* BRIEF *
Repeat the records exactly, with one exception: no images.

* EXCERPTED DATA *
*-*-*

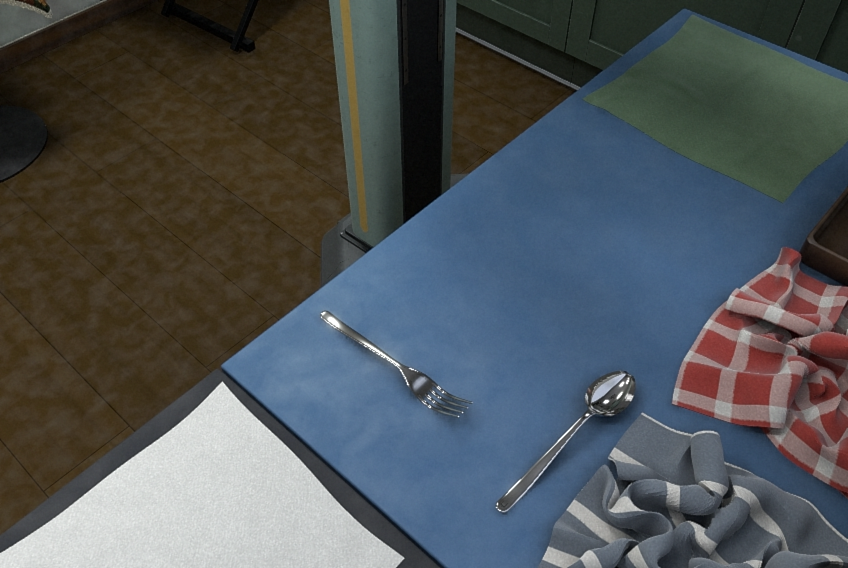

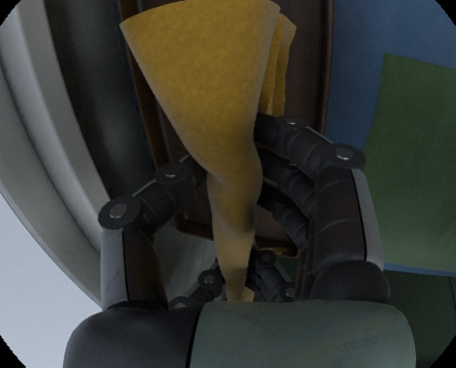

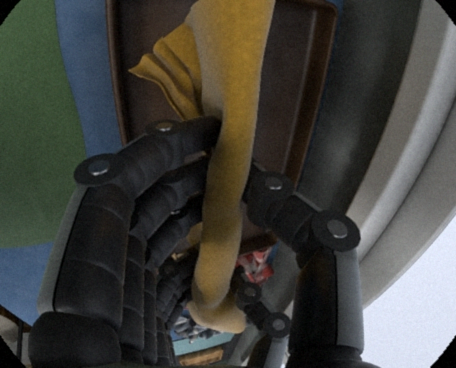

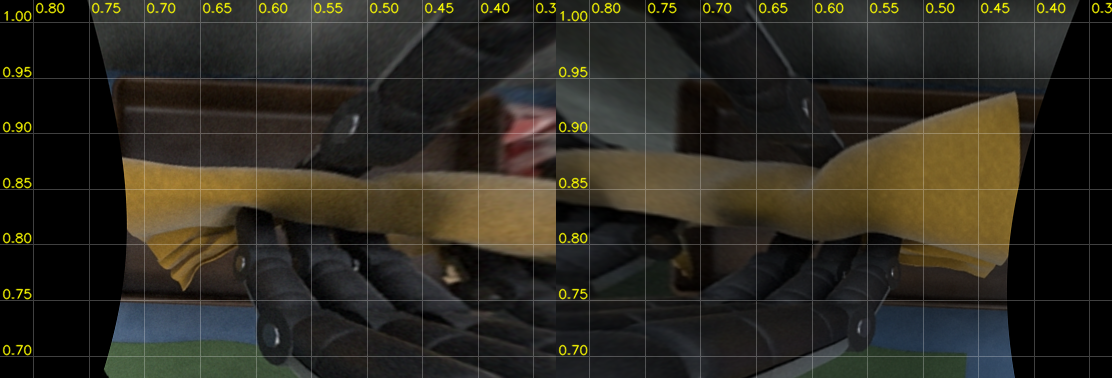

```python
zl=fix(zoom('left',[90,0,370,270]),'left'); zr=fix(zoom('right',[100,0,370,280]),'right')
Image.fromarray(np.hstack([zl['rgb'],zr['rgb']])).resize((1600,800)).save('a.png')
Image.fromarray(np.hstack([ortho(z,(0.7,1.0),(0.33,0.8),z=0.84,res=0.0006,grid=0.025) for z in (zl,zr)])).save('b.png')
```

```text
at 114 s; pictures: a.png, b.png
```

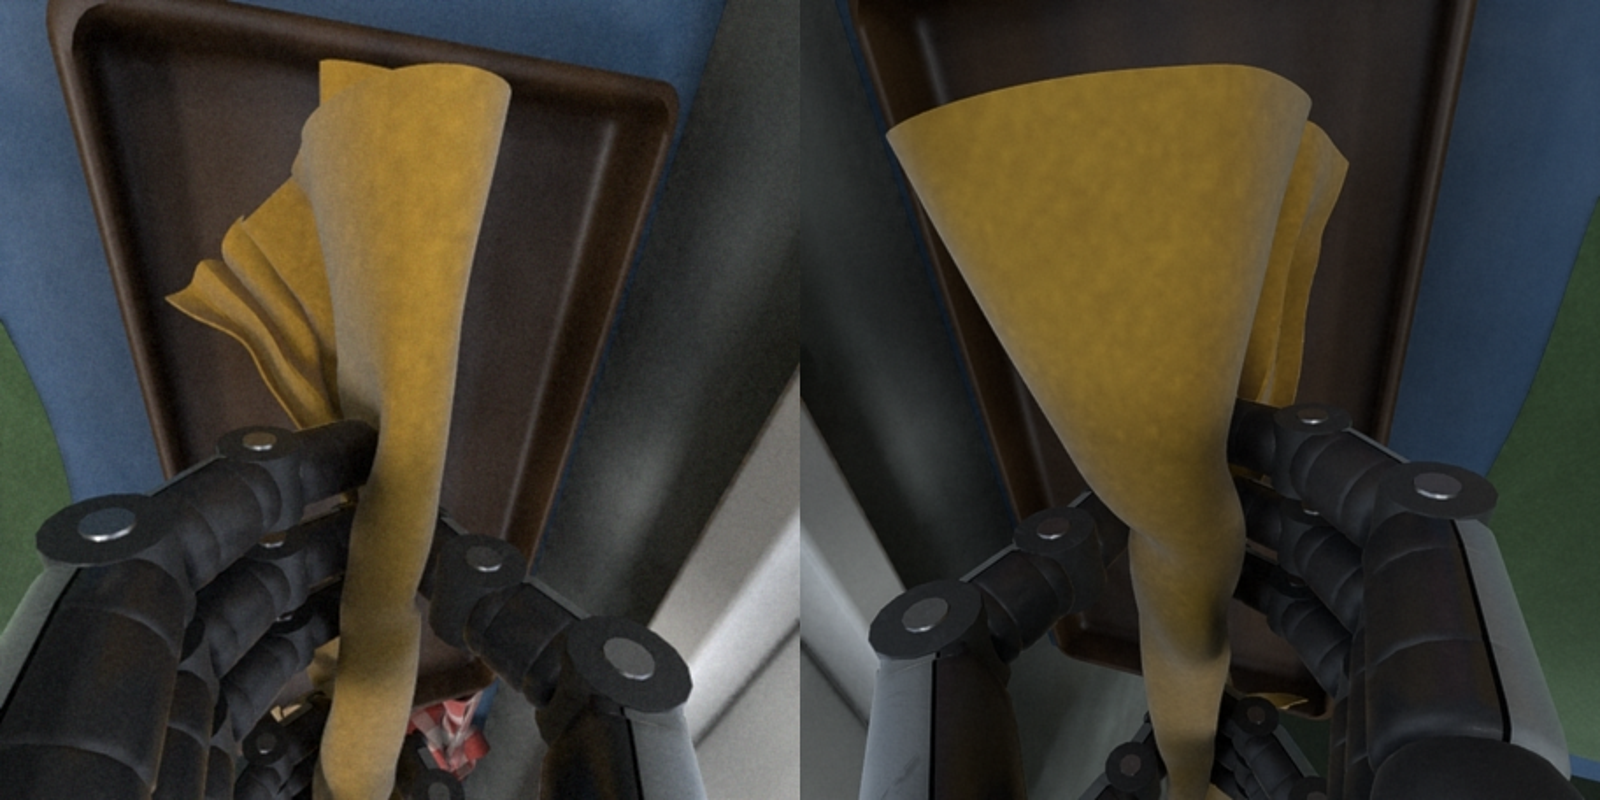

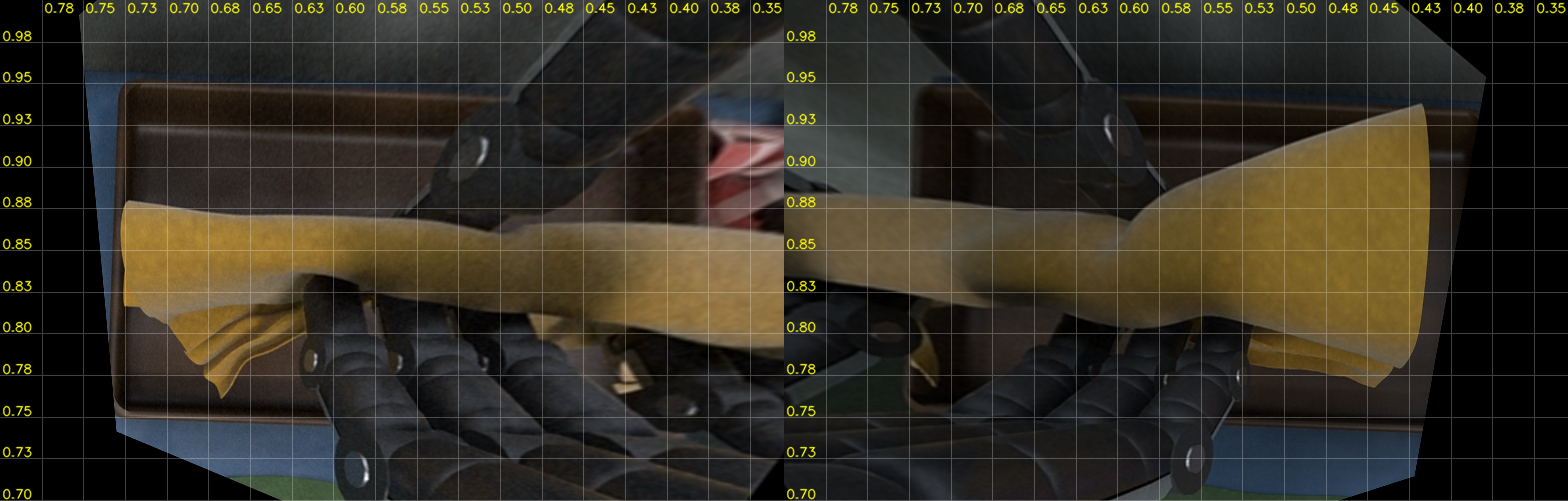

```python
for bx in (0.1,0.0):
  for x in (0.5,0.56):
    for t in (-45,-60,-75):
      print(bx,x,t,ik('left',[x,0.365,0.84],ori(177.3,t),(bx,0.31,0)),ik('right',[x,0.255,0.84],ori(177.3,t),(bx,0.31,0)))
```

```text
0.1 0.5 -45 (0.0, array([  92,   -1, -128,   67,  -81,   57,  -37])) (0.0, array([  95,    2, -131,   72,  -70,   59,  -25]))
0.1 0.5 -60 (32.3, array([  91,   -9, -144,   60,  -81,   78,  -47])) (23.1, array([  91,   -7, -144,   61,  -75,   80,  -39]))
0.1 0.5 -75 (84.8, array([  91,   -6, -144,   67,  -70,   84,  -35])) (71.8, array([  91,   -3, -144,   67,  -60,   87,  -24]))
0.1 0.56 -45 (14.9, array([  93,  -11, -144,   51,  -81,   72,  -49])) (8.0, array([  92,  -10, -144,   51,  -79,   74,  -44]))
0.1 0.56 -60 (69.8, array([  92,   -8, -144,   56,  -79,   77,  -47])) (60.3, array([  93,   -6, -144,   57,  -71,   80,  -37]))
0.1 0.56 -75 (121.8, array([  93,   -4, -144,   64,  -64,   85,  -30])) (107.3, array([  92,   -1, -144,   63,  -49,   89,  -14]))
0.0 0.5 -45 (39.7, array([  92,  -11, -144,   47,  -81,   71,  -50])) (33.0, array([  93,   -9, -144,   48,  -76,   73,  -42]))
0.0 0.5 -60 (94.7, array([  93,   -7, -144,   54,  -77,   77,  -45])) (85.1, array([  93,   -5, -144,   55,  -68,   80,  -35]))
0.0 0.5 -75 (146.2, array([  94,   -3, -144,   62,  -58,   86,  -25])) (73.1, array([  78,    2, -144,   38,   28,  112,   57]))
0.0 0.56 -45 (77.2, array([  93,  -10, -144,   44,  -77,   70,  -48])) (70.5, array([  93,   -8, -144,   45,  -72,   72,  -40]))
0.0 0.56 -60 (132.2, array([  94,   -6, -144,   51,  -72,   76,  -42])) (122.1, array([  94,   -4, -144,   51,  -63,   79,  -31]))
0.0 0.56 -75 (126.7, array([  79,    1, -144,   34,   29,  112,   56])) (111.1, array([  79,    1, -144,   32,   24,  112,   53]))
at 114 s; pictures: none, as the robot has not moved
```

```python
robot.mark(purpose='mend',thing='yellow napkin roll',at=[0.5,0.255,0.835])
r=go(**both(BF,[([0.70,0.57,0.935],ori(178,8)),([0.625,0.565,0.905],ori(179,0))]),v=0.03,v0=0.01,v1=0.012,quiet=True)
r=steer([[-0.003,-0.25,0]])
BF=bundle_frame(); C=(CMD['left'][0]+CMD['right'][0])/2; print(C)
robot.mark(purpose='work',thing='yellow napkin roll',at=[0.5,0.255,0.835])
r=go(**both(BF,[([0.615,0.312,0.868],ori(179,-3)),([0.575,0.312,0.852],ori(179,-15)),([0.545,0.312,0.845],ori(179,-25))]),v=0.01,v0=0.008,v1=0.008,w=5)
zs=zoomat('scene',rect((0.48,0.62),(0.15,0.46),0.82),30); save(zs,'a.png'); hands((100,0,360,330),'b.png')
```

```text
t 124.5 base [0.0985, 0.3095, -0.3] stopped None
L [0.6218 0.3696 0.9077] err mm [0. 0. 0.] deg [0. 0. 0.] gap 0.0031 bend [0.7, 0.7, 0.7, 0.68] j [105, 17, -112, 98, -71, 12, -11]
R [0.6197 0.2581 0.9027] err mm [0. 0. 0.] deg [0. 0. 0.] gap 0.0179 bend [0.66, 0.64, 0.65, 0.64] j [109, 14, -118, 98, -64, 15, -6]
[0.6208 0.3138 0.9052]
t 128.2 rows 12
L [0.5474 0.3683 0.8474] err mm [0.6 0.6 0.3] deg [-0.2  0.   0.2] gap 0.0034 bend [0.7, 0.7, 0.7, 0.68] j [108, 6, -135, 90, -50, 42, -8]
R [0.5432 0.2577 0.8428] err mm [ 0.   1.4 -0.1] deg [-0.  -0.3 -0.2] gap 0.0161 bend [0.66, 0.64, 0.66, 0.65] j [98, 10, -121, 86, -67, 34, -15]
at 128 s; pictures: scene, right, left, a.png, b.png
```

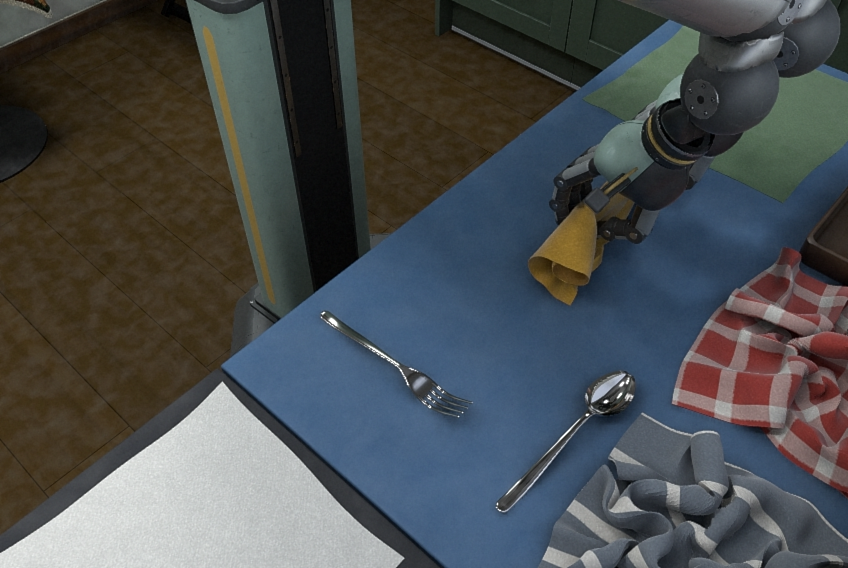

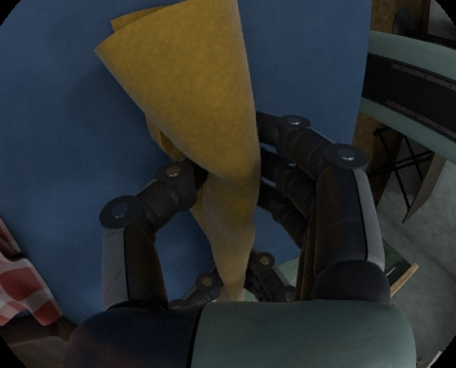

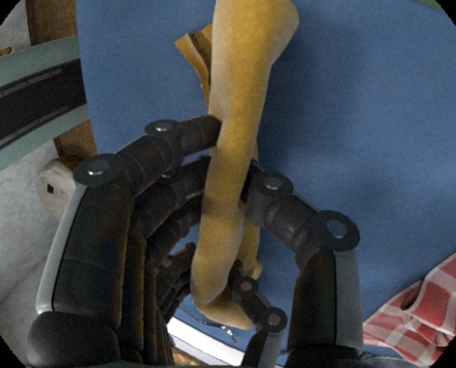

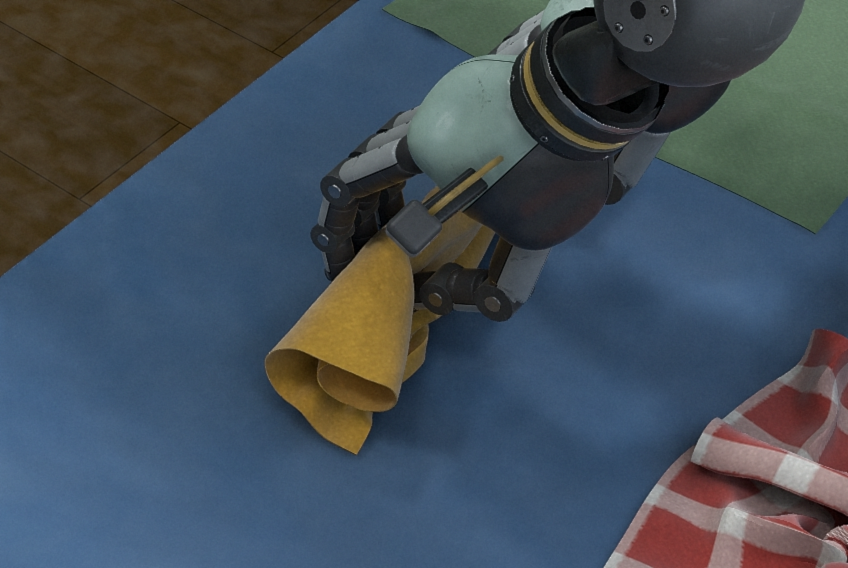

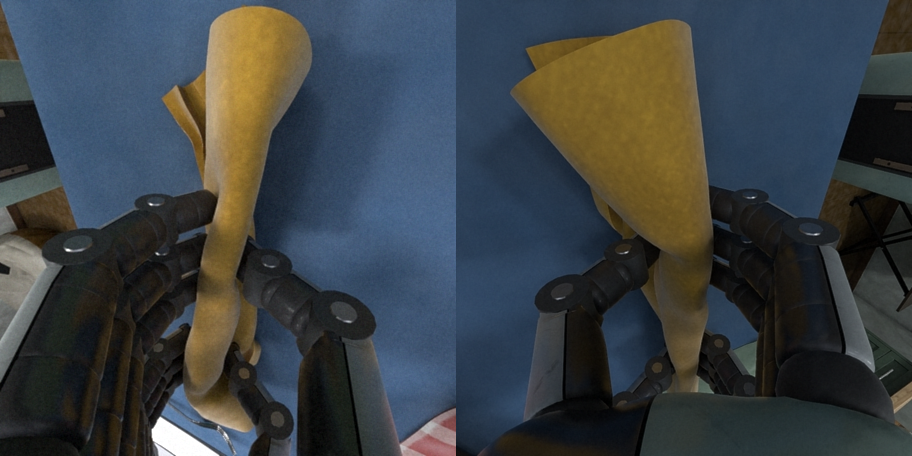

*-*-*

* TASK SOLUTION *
```python
zl=fix(zoom('left',[90,0,370,270]),'left'); zr=fix(zoom('right',[100,0,370,280]),'right')
Image.fromarray(np.hstack([zl['rgb'],zr['rgb']])).resize((1600,800)).save('a.png')
Image.fromarray(np.hstack([ortho(z,(0.7,1.0),(0.33,0.8),z=0.84,res=0.0006,grid=0.025) for z in (zl,zr)])).save('b.png')
```

```text
at 114 s; pictures: a.png, b.png
```



```python
for bx in (0.1,0.0):
  for x in (0.5,0.56):
    for t in (-45,-60,-75):
      print(bx,x,t,ik('left',[x,0.365,0.84],ori(177.3,t),(bx,0.31,0)),ik('right',[x,0.255,0.84],ori(177.3,t),(bx,0.31,0)))
```

```text
0.1 0.5 -45 (0.0, array([  92,   -1, -128,   67,  -81,   57,  -37])) (0.0, array([  95,    2, -131,   72,  -70,   59,  -25]))
0.1 0.5 -60 (32.3, array([  91,   -9, -144,   60,  -81,   78,  -47])) (23.1, array([  91,   -7, -144,   61,  -75,   80,  -39]))
0.1 0.5 -75 (84.8, array([  91,   -6, -144,   67,  -70,   84,  -35])) (71.8, array([  91,   -3, -144,   67,  -60,   87,  -24]))
0.1 0.56 -45 (14.9, array([  93,  -11, -144,   51,  -81,   72,  -49])) (8.0, array([  92,  -10, -144,   51,  -79,   74,  -44]))
0.1 0.56 -60 (69.8, array([  92,   -8, -144,   56,  -79,   77,  -47])) (60.3, array([  93,   -6, -144,   57,  -71,   80,  -37]))
0.1 0.56 -75 (121.8, array([  93,   -4, -144,   64,  -64,   85,  -30])) (107.3, array([  92,   -1, -144,   63,  -49,   89,  -14]))
0.0 0.5 -45 (39.7, array([  92,  -11, -144,   47,  -81,   71,  -50])) (33.0, array([  93,   -9, -144,   48,  -76,   73,  -42]))
0.0 0.5 -60 (94.7, array([  93,   -7, -144,   54,  -77,   77,  -45])) (85.1, array([  93,   -5, -144,   55,  -68,   80,  -35]))
0.0 0.5 -75 (146.2, array([  94,   -3, -144,   62,  -58,   86,  -25])) (73.1, array([  78,    2, -144,   38,   28,  112,   57]))
0.0 0.56 -45 (77.2, array([  93,  -10, -144,   44,  -77,   70,  -48])) (70.5, array([  93,   -8, -144,   45,  -72,   72,  -40]))
0.0 0.56 -60 (132.2, array([  94,   -6, -144,   51,  -72,   76,  -42])) (122.1, array([  94,   -4, -144,   51,  -63,   79,  -31]))
0.0 0.56 -75 (126.7, array([  79,    1, -144,   34,   29,  112,   56])) (111.1, array([  79,    1, -144,   32,   24,  112,   53]))
at 114 s; pictures: none, as the robot has not moved
```

```python
robot.mark(purpose='mend',thing='yellow napkin roll',at=[0.5,0.255,0.835])
r=go(**both(BF,[([0.70,0.57,0.935],ori(178,8)),([0.625,0.565,0.905],ori(179,0))]),v=0.03,v0=0.01,v1=0.012,quiet=True)
r=steer([[-0.003,-0.25,0]])
BF=bundle_frame(); C=(CMD['left'][0]+CMD['right'][0])/2; print(C)
robot.mark(purpose='work',thing='yellow napkin roll',at=[0.5,0.255,0.835])
r=go(**both(BF,[([0.615,0.312,0.868],ori(179,-3)),([0.575,0.312,0.852],ori(179,-15)),([0.545,0.312,0.845],ori(179,-25))]),v=0.01,v0=0.008,v1=0.008,w=5)
zs=zoomat('scene',rect((0.48,0.62),(0.15,0.46),0.82),30); save(zs,'a.png'); hands((100,0,360,330),'b.png')
```

```text
t 124.5 base [0.0985, 0.3095, -0.3] stopped None
L [0.6218 0.3696 0.9077] err mm [0. 0. 0.] deg [0. 0. 0.] gap 0.0031 bend [0.7, 0.7, 0.7, 0.68] j [105, 17, -112, 98, -71, 12, -11]
R [0.6197 0.2581 0.9027] err mm [0. 0. 0.] deg [0. 0. 0.] gap 0.0179 bend [0.66, 0.64, 0.65, 0.64] j [109, 14, -118, 98, -64, 15, -6]
[0.6208 0.3138 0.9052]
t 128.2 rows 12
L [0.5474 0.3683 0.8474] err mm [0.6 0.6 0.3] deg [-0.2  0.   0.2] gap 0.0034 bend [0.7, 0.7, 0.7, 0.68] j [108, 6, -135, 90, -50, 42, -8]
R [0.5432 0.2577 0.8428] err mm [ 0.   1.4 -0.1] deg [-0.  -0.3 -0.2] gap 0.0161 bend [0.66, 0.64, 0.66, 0.65] j [98, 10, -121, 86, -67, 34, -15]
at 128 s; pictures: scene, right, left, a.png, b.png
```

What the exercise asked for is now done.